En janvier 1991, une armada déferlait sur l’Irak. Cet Etat fut ensuite soumis à un embargo qui fit probablement un million de victimes. Avant que George Bush fils ne « termine le job » avec l’invasion de 2003. Le pays, jadis l’un des plus développés – et des plus laïcs – du monde arabe a été ramené économiquement et socialement un siècle en arrière. Le départ de l’occupant a en outre légué des affrontements intercommunautaires sans fin. Un habitant de Bagdad n’est jamais sûr de rentrer chez lui sain et sauf, tant les attentats sont monnaie courante.

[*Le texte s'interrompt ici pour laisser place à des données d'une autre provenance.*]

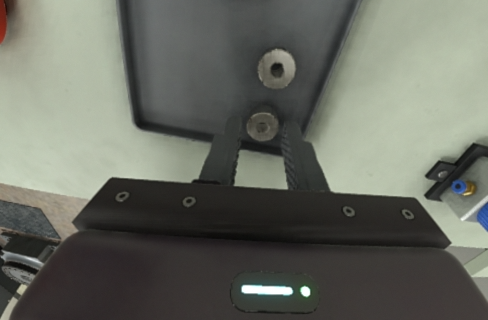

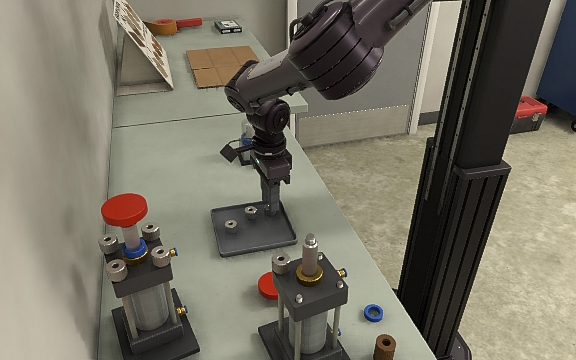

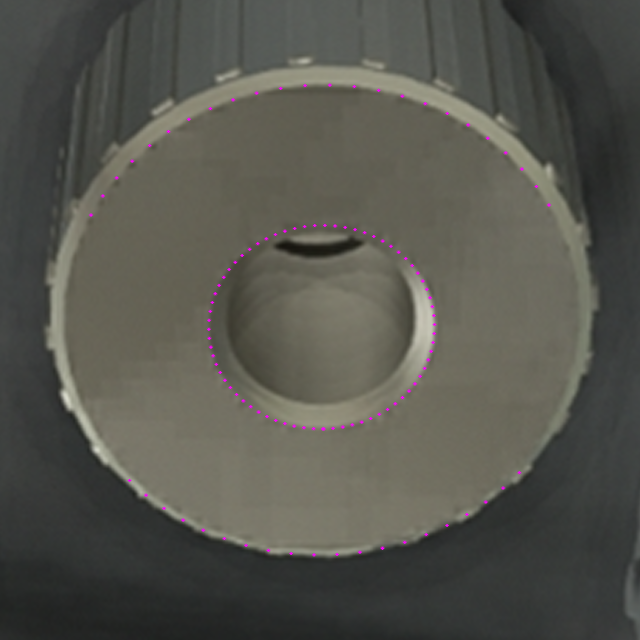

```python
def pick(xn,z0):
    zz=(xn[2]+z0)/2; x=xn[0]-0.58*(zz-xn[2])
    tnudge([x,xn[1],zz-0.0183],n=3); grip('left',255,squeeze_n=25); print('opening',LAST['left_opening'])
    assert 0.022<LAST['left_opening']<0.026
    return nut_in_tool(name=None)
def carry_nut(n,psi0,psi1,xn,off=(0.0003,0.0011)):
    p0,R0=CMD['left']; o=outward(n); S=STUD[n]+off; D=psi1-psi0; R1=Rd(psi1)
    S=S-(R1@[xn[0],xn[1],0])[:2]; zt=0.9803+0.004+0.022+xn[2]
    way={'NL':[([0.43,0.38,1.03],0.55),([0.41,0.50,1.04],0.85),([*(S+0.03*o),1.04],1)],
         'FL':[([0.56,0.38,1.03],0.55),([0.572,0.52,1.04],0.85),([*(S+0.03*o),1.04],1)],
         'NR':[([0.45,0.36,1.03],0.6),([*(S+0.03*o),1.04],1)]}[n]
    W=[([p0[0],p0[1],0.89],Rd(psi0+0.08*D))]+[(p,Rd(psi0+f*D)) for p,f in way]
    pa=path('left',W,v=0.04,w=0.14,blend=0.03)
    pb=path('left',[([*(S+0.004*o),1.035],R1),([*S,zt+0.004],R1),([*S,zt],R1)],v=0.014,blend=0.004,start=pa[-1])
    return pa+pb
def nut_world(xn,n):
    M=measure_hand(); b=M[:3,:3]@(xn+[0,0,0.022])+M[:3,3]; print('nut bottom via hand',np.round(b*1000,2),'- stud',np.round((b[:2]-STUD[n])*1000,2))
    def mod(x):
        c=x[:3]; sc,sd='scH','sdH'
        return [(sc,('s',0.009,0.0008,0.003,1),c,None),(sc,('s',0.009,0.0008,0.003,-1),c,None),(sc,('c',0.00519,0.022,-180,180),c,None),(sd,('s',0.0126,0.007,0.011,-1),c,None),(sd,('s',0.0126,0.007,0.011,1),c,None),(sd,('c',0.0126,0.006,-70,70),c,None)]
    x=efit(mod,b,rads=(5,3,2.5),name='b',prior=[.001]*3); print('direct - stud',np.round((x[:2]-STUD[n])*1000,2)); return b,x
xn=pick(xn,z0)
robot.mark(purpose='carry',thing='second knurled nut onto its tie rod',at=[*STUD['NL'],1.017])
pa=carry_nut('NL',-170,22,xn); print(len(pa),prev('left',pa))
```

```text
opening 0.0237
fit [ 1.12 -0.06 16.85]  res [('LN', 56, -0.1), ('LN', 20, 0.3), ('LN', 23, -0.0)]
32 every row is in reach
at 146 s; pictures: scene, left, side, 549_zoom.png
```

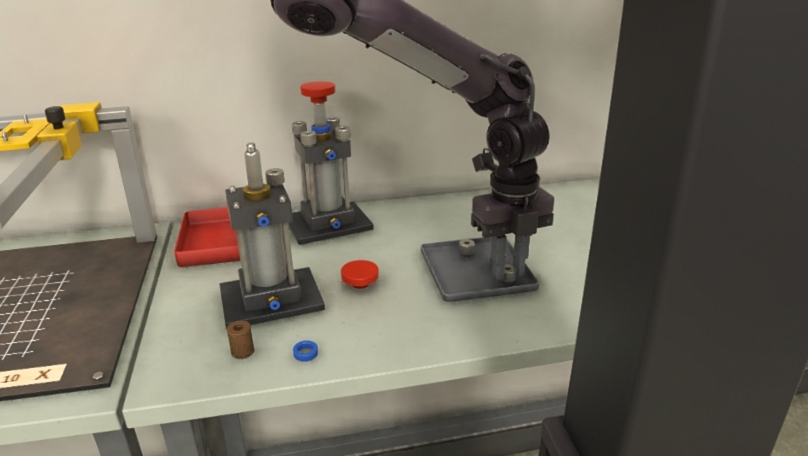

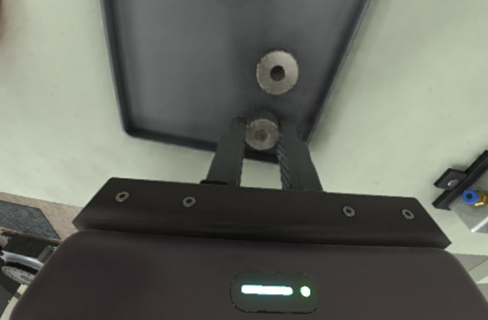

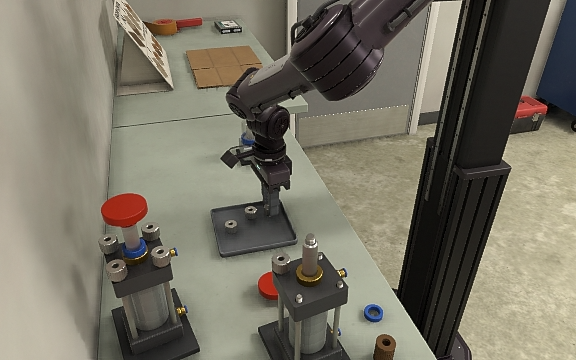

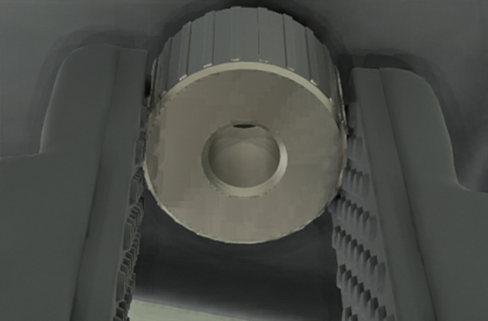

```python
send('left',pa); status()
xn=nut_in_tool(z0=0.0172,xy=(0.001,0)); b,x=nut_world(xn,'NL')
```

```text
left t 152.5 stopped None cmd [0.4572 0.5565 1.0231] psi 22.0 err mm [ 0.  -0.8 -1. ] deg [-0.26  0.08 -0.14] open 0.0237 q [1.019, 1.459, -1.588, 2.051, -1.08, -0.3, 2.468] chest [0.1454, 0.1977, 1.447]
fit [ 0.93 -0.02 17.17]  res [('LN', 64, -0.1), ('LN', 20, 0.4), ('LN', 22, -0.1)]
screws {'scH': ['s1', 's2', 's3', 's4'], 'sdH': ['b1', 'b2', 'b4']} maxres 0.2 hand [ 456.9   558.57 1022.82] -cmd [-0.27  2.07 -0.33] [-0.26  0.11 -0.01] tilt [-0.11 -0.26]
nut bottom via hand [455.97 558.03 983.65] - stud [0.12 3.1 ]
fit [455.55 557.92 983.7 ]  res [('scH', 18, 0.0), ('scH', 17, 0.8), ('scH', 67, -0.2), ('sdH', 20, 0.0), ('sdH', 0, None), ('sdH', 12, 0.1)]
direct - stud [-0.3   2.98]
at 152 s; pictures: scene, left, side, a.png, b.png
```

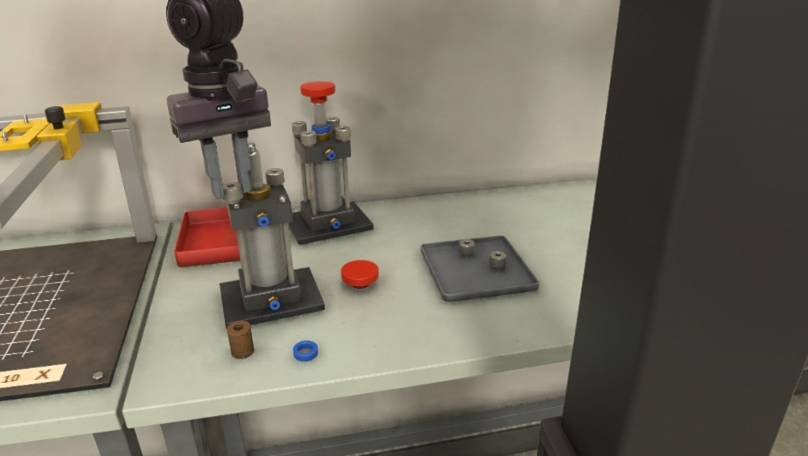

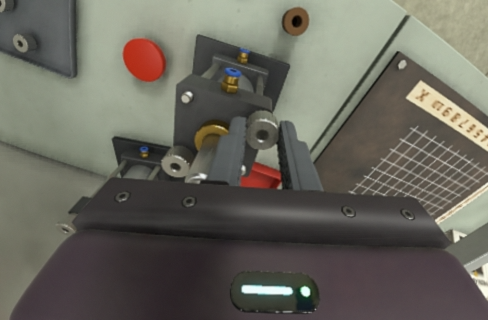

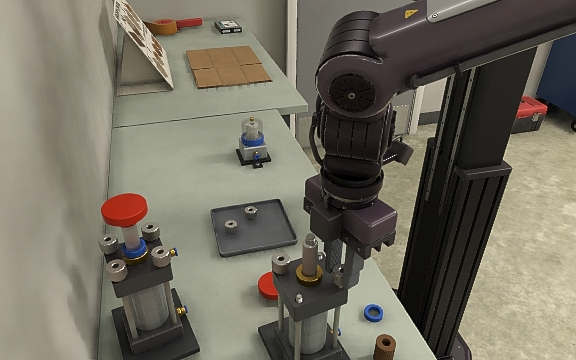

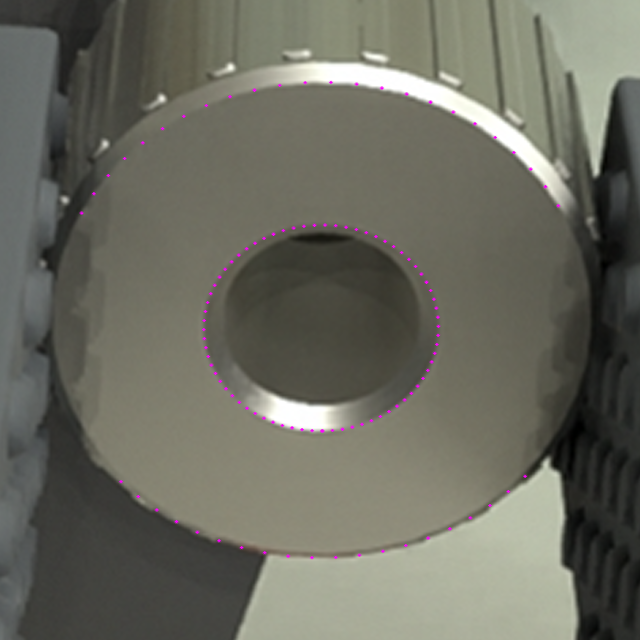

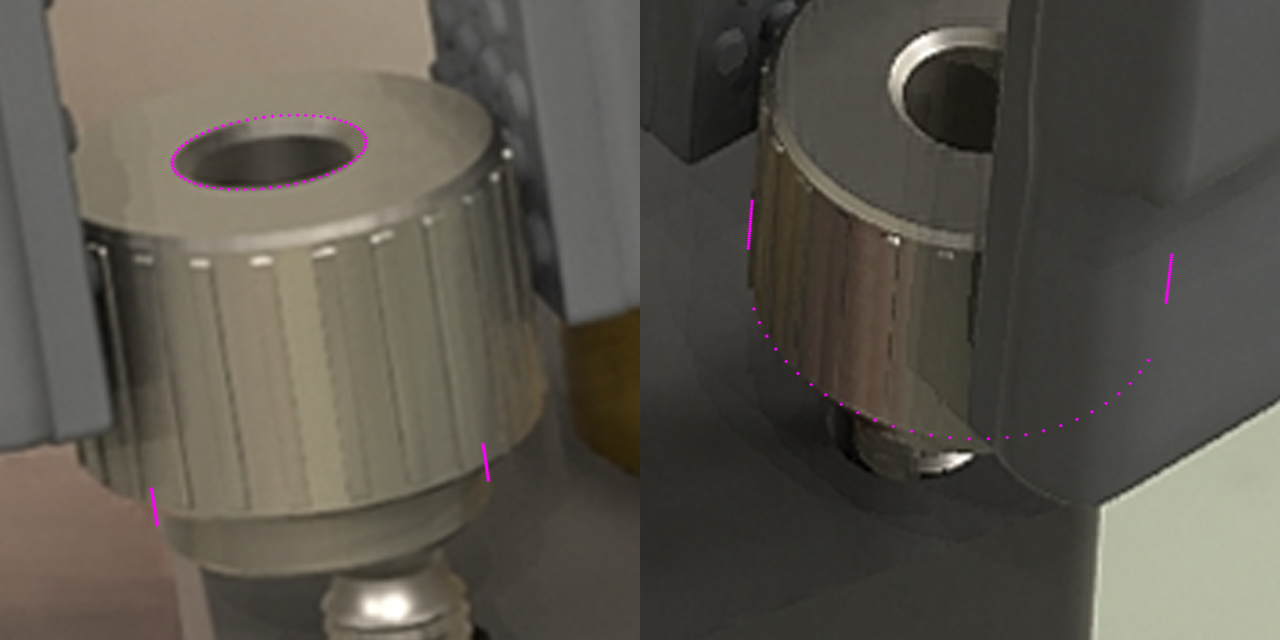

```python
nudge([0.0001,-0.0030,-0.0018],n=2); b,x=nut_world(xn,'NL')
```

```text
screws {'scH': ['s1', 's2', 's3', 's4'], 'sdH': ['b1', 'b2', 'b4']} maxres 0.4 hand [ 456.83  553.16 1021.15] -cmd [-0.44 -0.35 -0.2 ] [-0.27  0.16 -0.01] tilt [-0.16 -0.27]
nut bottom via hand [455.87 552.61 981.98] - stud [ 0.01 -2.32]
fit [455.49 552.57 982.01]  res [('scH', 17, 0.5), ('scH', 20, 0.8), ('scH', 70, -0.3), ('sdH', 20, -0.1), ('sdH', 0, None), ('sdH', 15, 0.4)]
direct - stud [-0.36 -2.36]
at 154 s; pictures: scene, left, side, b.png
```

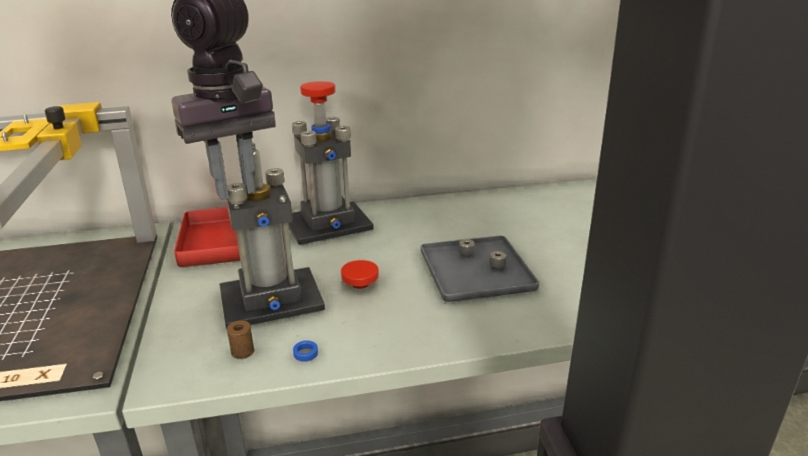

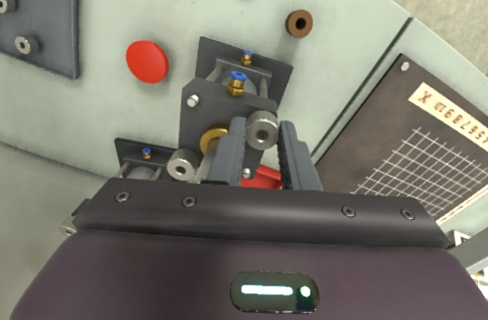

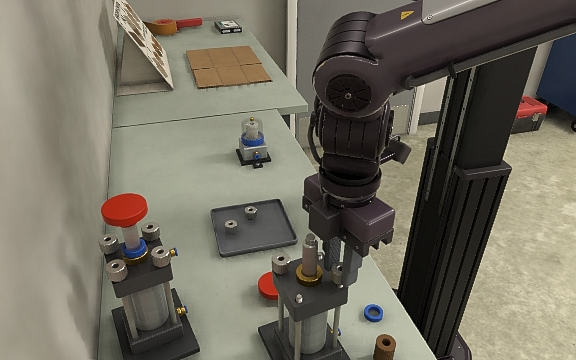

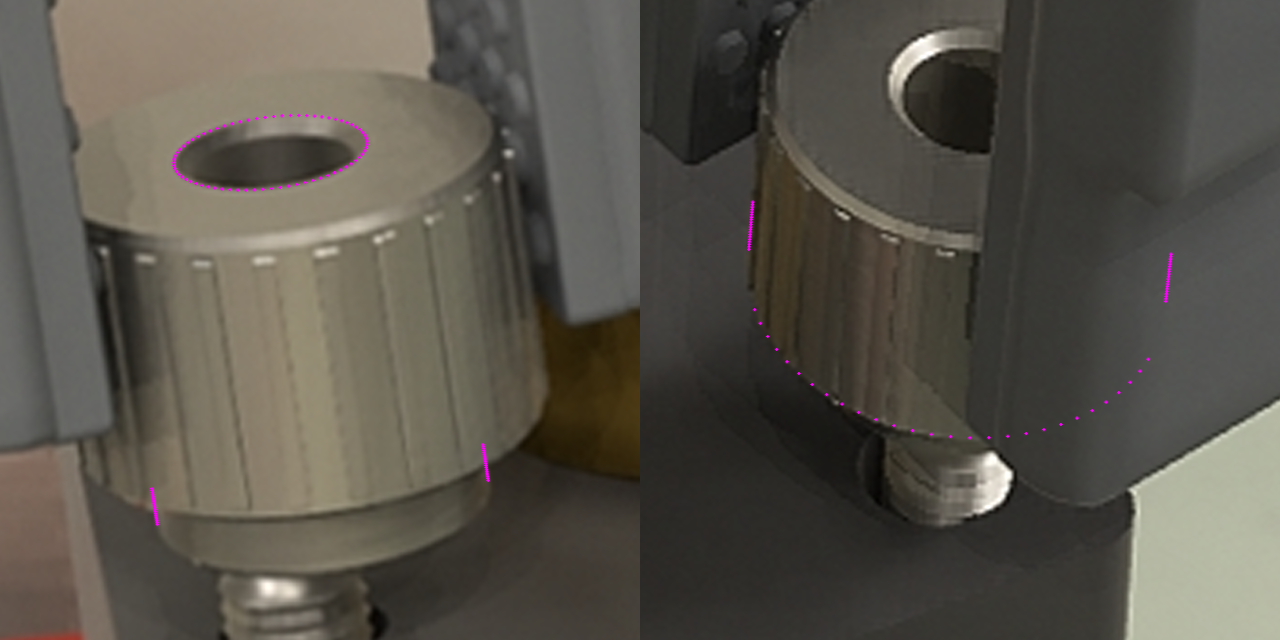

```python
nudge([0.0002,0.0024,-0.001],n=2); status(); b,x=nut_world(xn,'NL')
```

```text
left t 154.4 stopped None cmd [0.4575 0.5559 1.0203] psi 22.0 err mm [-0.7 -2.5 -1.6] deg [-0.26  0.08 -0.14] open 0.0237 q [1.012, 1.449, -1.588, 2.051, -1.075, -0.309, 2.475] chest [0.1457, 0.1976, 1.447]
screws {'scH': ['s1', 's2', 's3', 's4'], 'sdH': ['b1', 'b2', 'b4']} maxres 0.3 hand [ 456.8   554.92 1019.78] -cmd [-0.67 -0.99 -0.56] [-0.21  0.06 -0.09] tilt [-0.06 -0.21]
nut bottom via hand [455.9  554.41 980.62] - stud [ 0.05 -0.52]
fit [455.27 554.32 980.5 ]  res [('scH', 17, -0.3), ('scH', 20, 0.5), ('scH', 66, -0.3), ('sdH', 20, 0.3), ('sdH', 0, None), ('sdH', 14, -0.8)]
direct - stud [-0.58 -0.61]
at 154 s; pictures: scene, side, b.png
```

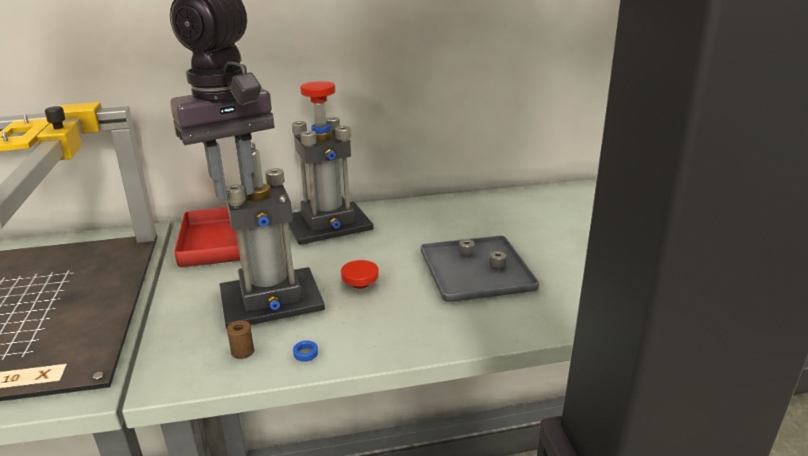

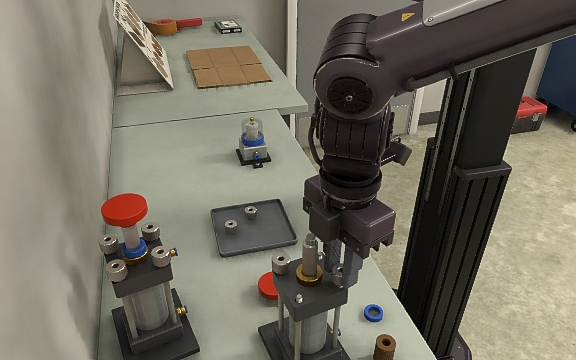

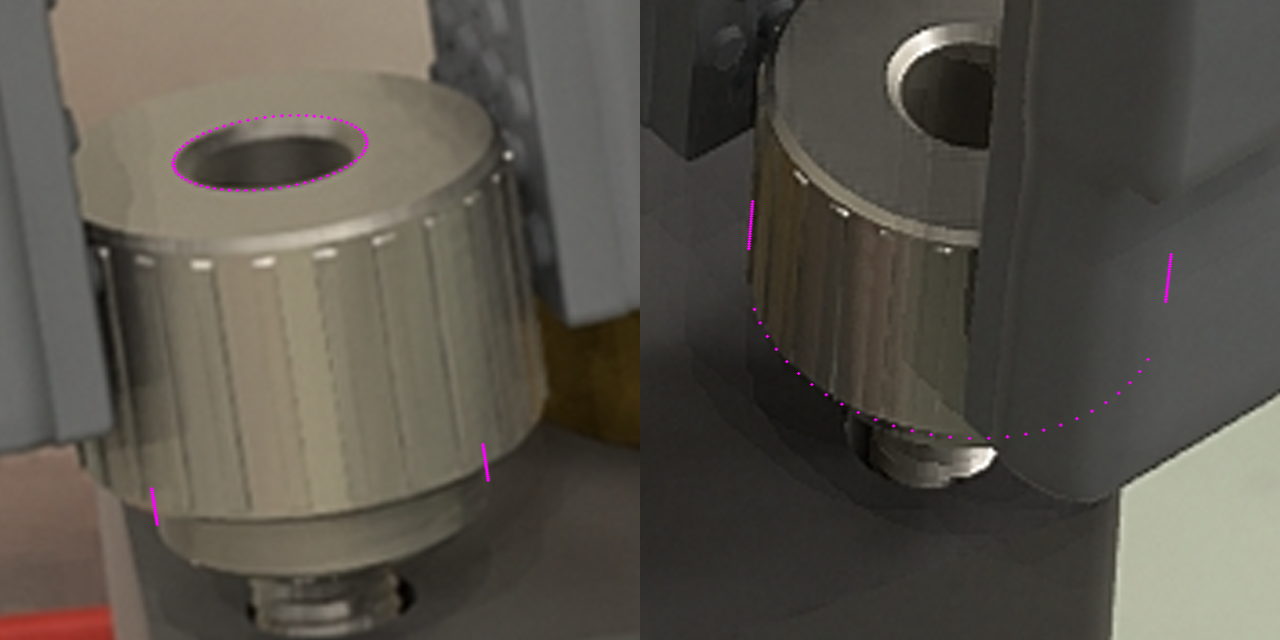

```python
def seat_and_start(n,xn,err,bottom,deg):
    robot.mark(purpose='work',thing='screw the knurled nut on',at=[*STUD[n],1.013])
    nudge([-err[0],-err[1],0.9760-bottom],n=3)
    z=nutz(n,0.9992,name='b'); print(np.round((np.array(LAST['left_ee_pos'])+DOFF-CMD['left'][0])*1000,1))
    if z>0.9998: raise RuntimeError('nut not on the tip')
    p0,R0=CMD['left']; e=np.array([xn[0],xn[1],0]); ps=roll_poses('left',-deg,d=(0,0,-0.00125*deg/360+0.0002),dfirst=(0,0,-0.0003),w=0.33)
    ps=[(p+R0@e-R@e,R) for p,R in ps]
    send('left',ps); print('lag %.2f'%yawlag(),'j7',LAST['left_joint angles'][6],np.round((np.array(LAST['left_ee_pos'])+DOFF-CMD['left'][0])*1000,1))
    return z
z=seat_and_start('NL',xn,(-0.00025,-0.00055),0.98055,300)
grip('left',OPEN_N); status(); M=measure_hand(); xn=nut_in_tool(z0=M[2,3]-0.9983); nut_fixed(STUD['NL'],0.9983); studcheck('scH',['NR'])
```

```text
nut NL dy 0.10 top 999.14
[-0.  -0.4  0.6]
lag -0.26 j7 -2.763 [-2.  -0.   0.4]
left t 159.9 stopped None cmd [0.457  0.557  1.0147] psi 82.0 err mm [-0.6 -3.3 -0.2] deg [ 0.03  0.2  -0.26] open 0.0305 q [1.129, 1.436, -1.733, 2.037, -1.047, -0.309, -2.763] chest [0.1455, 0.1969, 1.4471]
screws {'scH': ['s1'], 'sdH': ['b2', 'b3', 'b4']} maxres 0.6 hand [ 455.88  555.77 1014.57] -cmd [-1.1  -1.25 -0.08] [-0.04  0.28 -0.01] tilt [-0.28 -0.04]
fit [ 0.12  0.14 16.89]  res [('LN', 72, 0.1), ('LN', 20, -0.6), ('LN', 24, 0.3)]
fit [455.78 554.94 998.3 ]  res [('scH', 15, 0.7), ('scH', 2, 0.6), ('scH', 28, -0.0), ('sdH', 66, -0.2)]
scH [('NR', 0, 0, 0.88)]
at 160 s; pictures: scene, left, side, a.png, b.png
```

Le sort d’un Kaboulien n’est guère plus enviable. Treize ans après que l’Afghanistan eut été envahi, victime expiatoire des attentats du 11-Septembre, la seule activité économique florissante est la culture de l’opium. Les Talibans sont militairement plus puissants que jamais dans un pays saccagé par la guerre. Plus à l’ouest, suite à la brillante opération lancée par MM. Sarkozy et Cameron, la Lybie est désormais livrée à la rivalité sanglante des clans et des milices. Faut-il aussi citer le cas du Soudan du sud ? La partition de l’ex-plus grande nation du continent africain, préparée de longue main par les dirigeants occidentaux et israéliens, débouche sur une guerre civile. La Syrie, enfin, illustre l’extraordinaire cynisme de ceux qui rêvent depuis trois ans de faire tomber Bachar el-Assad : le long martyr du peuple syrien ne se prolonge que grâce à l’aide ininterrompue de Washington et de ses alliés à l’opposition armée, sans même que celle-ci puisse désormais espérer une victoire militaire.
C’est du reste un paradoxe : si les stratèges impériaux réussissent sans peine à semer chaos, ruines et désolation, ils ne parviennent pas pour autant à renforcer leurs intérêts. Au contraire : c’est un pouvoir chiite, proche de l’ennemi iranien, qui trône désormais à Bagdad ; Hamid Karzaï, qui débarqua à Kaboul dans les fourgons de l’armée US, fait mine de tenir tête aujourd’hui à ses parrains ; et les arsenaux de feu le colonel Kadhafi irriguent désormais du Mali à l’Egypte. Seul, le démantèlement de la Yougoslavie fait exception. Certes, les récentes émeutes en Bosnie-Herzégovine viennent d’illustrer le désespoir de populations plongées dans la misère, privées de toute perspective, et qui se souviennent avec peine de la modeste prospérité qui régnait du temps de la République fédérale de Yougoslavie. Mais cette dernière a éclaté en morceaux assimilables par l’Union européenne, ou pour longtemps neutralisés, ce qui était bien le vœu de ses promoteurs – allemands, en l’occurrence.
La tonalité qui prévalait lors de la récente Conférence de Munich pour la sécuritéconfirme que l’autocritique n’est nullement à l’ordre du jour. Le président de la République fédérale d’Allemagne a plaidé pour que son pays sorte de sa réserve diplomatique et militaire. Il a ainsi fait mine de s’interroger : « est-ce que nous faisons vraiment tout ce que nous pourrions faire pour stabiliser notre voisinage(sic !) à l’Est comme en Afrique ? ». Puis a proposé sa réponse : « nous, Allemands, sommes sur la voie d’une forme de responsabilité que nous avons encore peu exercée » ; et le ministre de la Défense de rappeler la « recette à succès » testée dans les Balkans il y a vingt ans.
Mais c’est à l’égard de l’Ukraine que l’arrogance et l’ingérence s’exercent aujourd’hui sans retenue, au point que Washington et Bruxelles se disputent sur le nom des futurs gouvernants à promouvoir. Le cas de la Suisse n’est certes pas comparable ; mais comment ne pas ressentir un malaise quand un ministre luxembourgeois intime aux Helvètes l’ordre de « respecter les valeurs européennes », et que politiciens de droite comme de gauche supplient l’UE de ne pas accepter le référendum du 9 février « sans réagir » ? On se demande si certains ne rêvent pas d’un blocus de la Confédération helvétique.
« Leurs ravages provoquent des déserts, et ils appellent cela la paix », notait l’historien romain Tacite à propos des empires. C’était il y a vingt et un siècles.